I took an extra drink of my iced tea. It gave me a chance to think.

The first thing I came up with was that nonprofits have full-time staff dedicated to doing that work. Baldwin-Wallace College has about a dozen professionals on its fund raising staff. This does not include clerical and support staff, public relations people or alumni staff. I know of just a single church in our conference with a staff member for stewardship and he is part time.

The second difference is expectations. This same pastor told me that when he came to his current church he was told that he should not do a stewardship campaign. Keep it low key. Don’t ruffle feathers. People will give. He did, and they give. When a CEO walks into any other nonprofit he or she has a burden of fund raising expectations on the shoulders. Buildings must be erected or remodeled. Endowments must grow. The vision must be funded. Our expectations for the pastor are to not ruffle feathers.

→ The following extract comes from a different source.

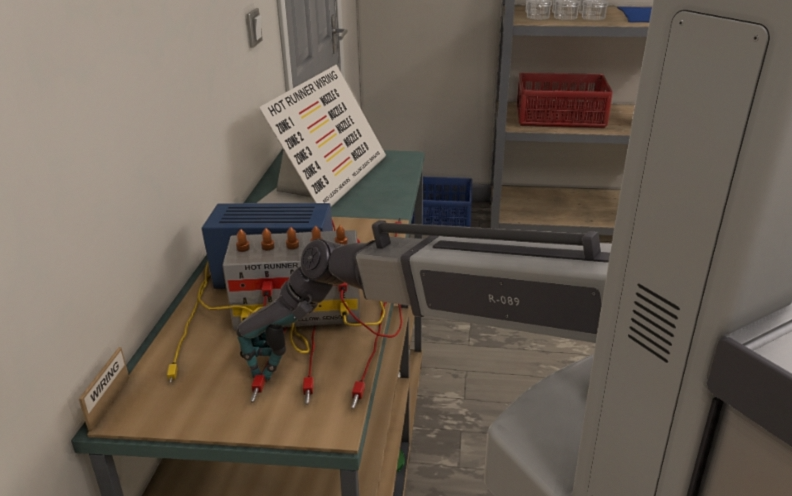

The third, and I think the most important, is that churches do not talk about money. Go to a major theatrical or musical performance and there in the program is the list of donors, sorted by level of giving. We look at the biggest donors and wonder if we recognize any names. Big contributors get to meet backstage, have access to the best seats and have their pictures taken wearing tuxedos.

In the church we have a culture that no one, not even the minister, should ever know what someone gives. I believe that culture is the result of people ashamed of what they give.

Large nonprofits will put a major donor’s name on the front of the building. Churches let small donors teach us to be ashamed of that we give.

OK, enough of my grumbling.  What should we be doing differently? 

First, stewardship cannot be something we only do three weeks every fall.  Ministers should preach about it at least quarterly and have it in front of them all year.  Good fund raising really is about connecting a need with people who can fill that need.  These opportunities happen throughout the year.

Second, we as a church should not breath a sigh of relief when our new minister announces he doesn’t really “do stewardship.”   We need to insist that the financial resources of the church are not an afterthought.  Every church should have an annual goal-setting process.  The staff-parish and stewardship committees should work together to set reasonable but clear goals for the pastor and the church.  Quarterly stewardship sermons, ongong training for key leaders, reading and discussions and, of course, the expectation that the fall stewardship campaign needs to not only happen but be done well and creatively.

Third, we need to talk about money.  If we didn’t have a big enough parking lot, we would talk about it.  If the roof leaked, we would talk about it.  Money is a tool for ministry, just as the physical plant of the church is a tool.  Let’s talk about our needs, our dreams, our vision for ministry and how stronger giving in our congregations can make those visions come to reality.

Those are my thoughts about the differences between churches and other organizations. What are yours?